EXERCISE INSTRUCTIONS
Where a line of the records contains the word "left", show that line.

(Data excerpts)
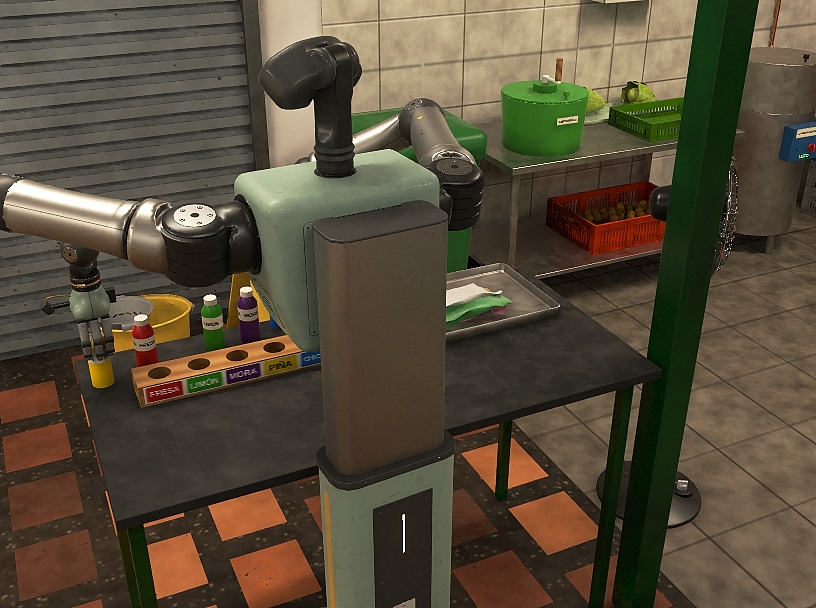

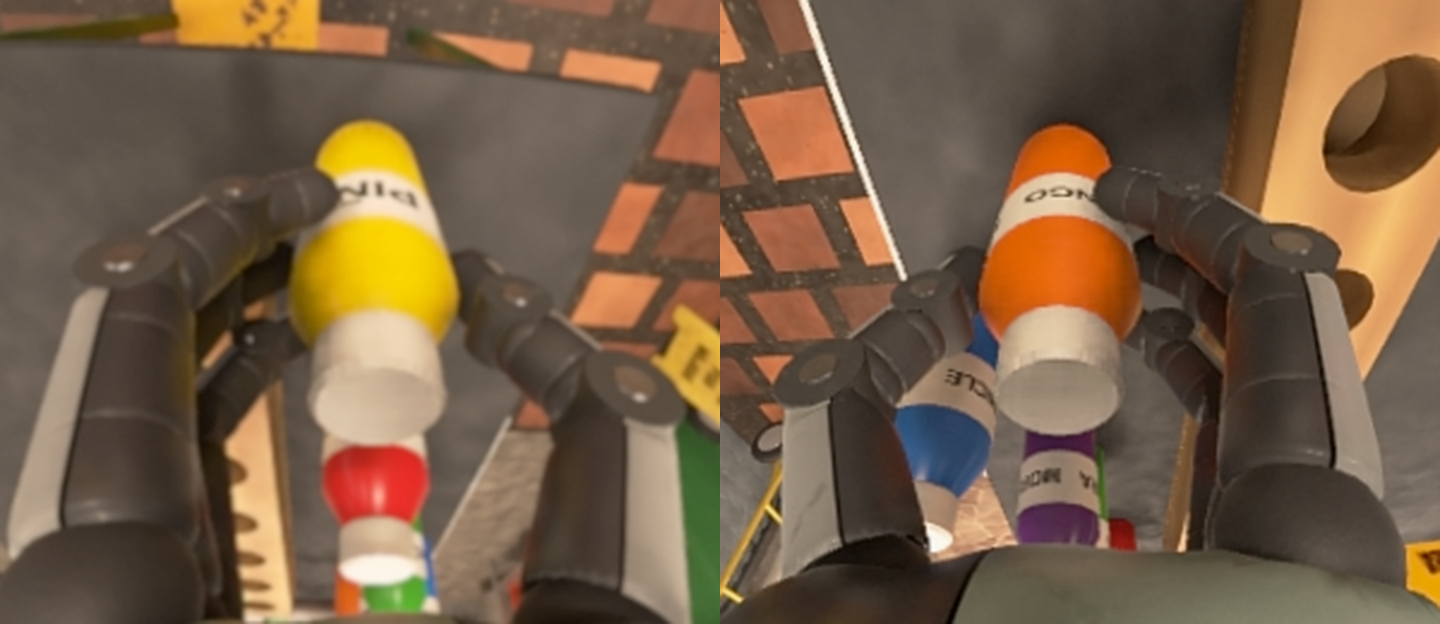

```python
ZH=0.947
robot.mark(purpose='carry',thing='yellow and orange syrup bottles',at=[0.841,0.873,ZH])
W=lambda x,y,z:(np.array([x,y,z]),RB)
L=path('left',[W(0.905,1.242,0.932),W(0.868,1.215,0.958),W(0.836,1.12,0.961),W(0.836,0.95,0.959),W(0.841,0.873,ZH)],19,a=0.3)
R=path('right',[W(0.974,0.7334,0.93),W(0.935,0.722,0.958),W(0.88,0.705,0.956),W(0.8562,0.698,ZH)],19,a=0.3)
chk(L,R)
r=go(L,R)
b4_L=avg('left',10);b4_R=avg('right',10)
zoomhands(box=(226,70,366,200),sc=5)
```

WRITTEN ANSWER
L=path('left',[W(0.905,1.242,0.932),W(0.868,1.215,0.958),W(0.836,1.12,0.961),W(0.836,0.95,0.959),W(0.841,0.873,ZH)],19,a=0.3)
b4_L=avg('left',10);b4_R=avg('right',10)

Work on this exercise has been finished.